Par un mémoire en défense, enregistré le 14 juin 2024, la commune de Champagne-au-Mont-d’Or, représentée par la SELARL Carnot avocats, conclut au rejet de la requête et à ce que soit mis à la charge du requérant le versement d’une somme de 2 000 euros sur le fondement de l’article L. 761-1 du code de justice administrative.
Elle soutient que :
- les moyens soulevés par le requérant ne sont pas fondés ;
- l’opposition en litige est justifiée par un nouveau motif, tiré de ce que le projet constitue un obstacle à la libre circulation de la petite faune en méconnaissance de l’article 4.6 du règlement du PLU-H de la métropole de Lyon applicable à la zone N 2.
Par une lettre du 14 mai 2024, les parties ont été informées, en application de l’article R. 611-11-1 du code de justice administrative, de la période à laquelle il était envisagé d’appeler l’affaire à une audience et que l’instruction pourrait être close à partir du 14 juin 2024 sans information préalable.
Une ordonnance portant clôture de l’instruction immédiate a été prise le 21 mars 2025.
Vu les autres pièces du dossier ;
Vu :
- le code de l’urbanisme ;
- le code de justice administrative.
Les parties ont été régulièrement averties du jour de l’audience.
Ont été entendus au cours de l’audience publique :
- le rapport de Mme B…,
- les conclusions de M. Bodin-Hullin, rapporteur public,
- les observations de Me Combaret, représentant M. C…,
- et celles de Me Arnaud, représentant la commune de Champagne-au-Mont-d’Or.
Considérant ce qui suit :
1. M. C… a déposé en mairie de Champagne-au-Mont-d’Or, le 2 mai 2023, une déclaration préalable en vue de la création d’un mur de clôture sur un terrain situé 15 rue du mont Verdun. Par une décision du 22 mai 2023, le maire de Champagne-au-Mont-d’Or s’est opposé à cette déclaration préalable. Par la présente requête, M. C… demande au tribunal l’annulation de cette décision du 22 mai 2023 et de la décision du 20 septembre 2023 rejetant son recours gracieux.
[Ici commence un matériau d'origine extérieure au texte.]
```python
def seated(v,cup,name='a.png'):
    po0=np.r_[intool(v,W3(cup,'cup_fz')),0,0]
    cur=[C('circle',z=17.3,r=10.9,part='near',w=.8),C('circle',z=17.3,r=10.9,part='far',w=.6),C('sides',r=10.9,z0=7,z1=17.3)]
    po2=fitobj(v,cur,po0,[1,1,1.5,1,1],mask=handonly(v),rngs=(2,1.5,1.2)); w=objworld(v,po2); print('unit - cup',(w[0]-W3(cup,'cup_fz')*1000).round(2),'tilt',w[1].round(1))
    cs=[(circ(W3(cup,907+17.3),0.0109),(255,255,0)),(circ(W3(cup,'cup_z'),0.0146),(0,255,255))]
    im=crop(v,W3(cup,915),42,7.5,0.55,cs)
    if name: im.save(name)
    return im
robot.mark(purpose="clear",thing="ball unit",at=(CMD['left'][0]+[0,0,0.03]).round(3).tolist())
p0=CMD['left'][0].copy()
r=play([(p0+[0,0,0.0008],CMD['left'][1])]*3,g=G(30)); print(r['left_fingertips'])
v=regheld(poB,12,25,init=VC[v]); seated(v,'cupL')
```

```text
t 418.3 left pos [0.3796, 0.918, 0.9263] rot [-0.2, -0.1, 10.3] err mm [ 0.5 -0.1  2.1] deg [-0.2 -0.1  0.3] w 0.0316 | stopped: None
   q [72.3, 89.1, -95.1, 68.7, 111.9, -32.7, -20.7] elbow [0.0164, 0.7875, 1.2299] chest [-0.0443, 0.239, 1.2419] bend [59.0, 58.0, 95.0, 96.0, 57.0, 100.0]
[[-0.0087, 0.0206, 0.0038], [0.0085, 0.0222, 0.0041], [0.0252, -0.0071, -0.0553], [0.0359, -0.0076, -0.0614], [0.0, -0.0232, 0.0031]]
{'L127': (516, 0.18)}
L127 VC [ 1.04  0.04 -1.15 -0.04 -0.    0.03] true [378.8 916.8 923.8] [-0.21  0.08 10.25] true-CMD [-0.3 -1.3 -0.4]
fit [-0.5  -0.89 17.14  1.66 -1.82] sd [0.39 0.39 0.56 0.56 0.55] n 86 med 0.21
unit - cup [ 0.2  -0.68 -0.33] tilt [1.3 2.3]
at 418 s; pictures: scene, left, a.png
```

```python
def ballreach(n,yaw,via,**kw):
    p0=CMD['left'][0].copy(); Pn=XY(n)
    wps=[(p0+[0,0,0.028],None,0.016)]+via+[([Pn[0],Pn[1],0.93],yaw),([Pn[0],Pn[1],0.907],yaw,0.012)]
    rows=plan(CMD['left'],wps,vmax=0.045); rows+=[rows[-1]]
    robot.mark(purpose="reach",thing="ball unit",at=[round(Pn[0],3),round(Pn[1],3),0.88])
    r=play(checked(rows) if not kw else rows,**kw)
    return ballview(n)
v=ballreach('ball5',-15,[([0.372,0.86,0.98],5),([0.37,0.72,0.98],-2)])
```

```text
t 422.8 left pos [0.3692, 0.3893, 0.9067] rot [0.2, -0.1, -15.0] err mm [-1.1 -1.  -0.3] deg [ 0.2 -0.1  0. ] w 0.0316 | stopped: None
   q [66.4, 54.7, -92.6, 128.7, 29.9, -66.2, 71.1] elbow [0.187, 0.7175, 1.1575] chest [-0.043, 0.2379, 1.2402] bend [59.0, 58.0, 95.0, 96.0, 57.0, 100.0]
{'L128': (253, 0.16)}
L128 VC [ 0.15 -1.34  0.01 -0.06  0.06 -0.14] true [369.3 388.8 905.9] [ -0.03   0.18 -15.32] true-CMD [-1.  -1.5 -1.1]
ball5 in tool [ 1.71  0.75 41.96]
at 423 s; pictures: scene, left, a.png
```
Sur les conclusions à fin d’annulation :
2. En premier lieu, aux termes de l’article 4.6 du règlement du plan local d’urbanisme et de l’habitat (PLU-H) applicable à la zone N 2 : « Traitement des clôtures / La conception des clôtures, tant dans leurs proportions que par les matériaux utilisés, doit rechercher leur intégration discrète dans le paysage en fonction des caractéristiques de ce dernier et permettre la libre circulation de la petite faune. ».
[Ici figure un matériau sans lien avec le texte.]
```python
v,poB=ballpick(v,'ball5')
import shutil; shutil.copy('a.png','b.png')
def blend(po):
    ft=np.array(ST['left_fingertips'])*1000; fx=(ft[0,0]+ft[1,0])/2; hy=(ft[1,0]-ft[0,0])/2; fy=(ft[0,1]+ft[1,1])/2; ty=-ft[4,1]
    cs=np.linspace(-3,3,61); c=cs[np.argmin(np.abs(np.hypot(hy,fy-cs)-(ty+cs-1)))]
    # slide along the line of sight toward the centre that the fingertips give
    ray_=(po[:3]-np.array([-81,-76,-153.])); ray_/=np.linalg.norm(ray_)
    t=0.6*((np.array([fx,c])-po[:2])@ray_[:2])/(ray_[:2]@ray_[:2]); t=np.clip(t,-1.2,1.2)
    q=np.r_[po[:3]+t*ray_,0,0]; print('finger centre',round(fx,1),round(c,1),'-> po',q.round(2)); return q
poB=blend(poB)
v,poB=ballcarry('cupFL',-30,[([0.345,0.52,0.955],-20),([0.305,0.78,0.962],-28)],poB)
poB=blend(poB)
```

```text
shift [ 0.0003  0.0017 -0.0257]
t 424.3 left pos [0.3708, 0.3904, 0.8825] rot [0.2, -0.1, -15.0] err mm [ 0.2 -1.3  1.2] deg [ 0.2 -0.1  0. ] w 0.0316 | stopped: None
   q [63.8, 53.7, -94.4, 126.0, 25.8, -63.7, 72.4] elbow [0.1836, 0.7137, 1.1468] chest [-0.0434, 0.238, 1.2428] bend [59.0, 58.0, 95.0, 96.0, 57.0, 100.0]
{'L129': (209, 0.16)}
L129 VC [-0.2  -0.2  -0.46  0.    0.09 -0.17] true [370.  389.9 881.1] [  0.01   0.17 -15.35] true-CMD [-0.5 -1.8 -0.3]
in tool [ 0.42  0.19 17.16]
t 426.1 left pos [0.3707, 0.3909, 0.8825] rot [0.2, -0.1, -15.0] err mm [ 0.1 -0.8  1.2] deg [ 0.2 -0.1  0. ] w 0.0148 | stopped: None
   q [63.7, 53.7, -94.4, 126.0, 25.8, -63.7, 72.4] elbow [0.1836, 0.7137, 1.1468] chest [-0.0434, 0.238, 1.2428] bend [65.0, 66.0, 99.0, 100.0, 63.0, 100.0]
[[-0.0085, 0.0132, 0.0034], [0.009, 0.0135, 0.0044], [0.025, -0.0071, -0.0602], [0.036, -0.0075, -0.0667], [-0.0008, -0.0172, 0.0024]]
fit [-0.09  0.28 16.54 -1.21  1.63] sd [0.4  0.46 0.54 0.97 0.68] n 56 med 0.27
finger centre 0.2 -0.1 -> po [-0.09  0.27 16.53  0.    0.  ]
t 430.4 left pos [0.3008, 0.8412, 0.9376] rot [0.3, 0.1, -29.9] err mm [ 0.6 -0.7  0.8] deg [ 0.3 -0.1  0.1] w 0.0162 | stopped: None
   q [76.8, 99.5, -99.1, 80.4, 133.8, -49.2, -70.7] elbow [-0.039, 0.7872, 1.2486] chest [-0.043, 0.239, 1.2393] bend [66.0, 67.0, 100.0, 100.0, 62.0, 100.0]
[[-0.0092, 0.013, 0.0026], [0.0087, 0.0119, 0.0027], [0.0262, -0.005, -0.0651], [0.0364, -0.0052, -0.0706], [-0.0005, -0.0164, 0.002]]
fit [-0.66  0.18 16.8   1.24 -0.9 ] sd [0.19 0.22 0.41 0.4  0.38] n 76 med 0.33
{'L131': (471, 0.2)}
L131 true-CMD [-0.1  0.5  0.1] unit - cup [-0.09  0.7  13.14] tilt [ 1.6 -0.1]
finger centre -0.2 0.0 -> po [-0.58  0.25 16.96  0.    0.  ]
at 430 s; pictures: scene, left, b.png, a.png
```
3. Le projet en litige a pour objet de créer un mur de clôture en béton d’une hauteur de 1,75 mètre. Le maire de Champagne-au-Mont-d’Or a considéré que le mur projeté ne s’harmonise pas avec les caractéristiques dominantes des clôtures environnantes dès lors que ces clôtures sont constituées de haies végétalisées doublées ou non d’un grillage. Il ressort toutefois des pièces du dossier que la clôture du terrain voisin, réalisée par le pétitionnaire sur le terrain contigu en exécution d’une précédente autorisation d’urbanisme ainsi que celles d’autres terrains situés sur la même portion de voirie présentent des caractéristiques de hauteur, de couleur et de matériau identiques à celle en litige, c’est-à-dire un mur en béton de teinte blanc cassé d’une hauteur d’environ 1,70 mètre. Dans ces conditions, alors que la commune ne soutient au demeurant pas que les clôtures avoisinantes similaires ont été illégalement réalisées, M. C… est fondé à soutenir que le motif d’opposition tiré de la méconnaissance des dispositions de l’article 4.6 du règlement du PLU-H de la métropole de Lyon applicable à la zone N 2 et relatives à l’insertion paysagère est entaché d’une erreur d’appréciation.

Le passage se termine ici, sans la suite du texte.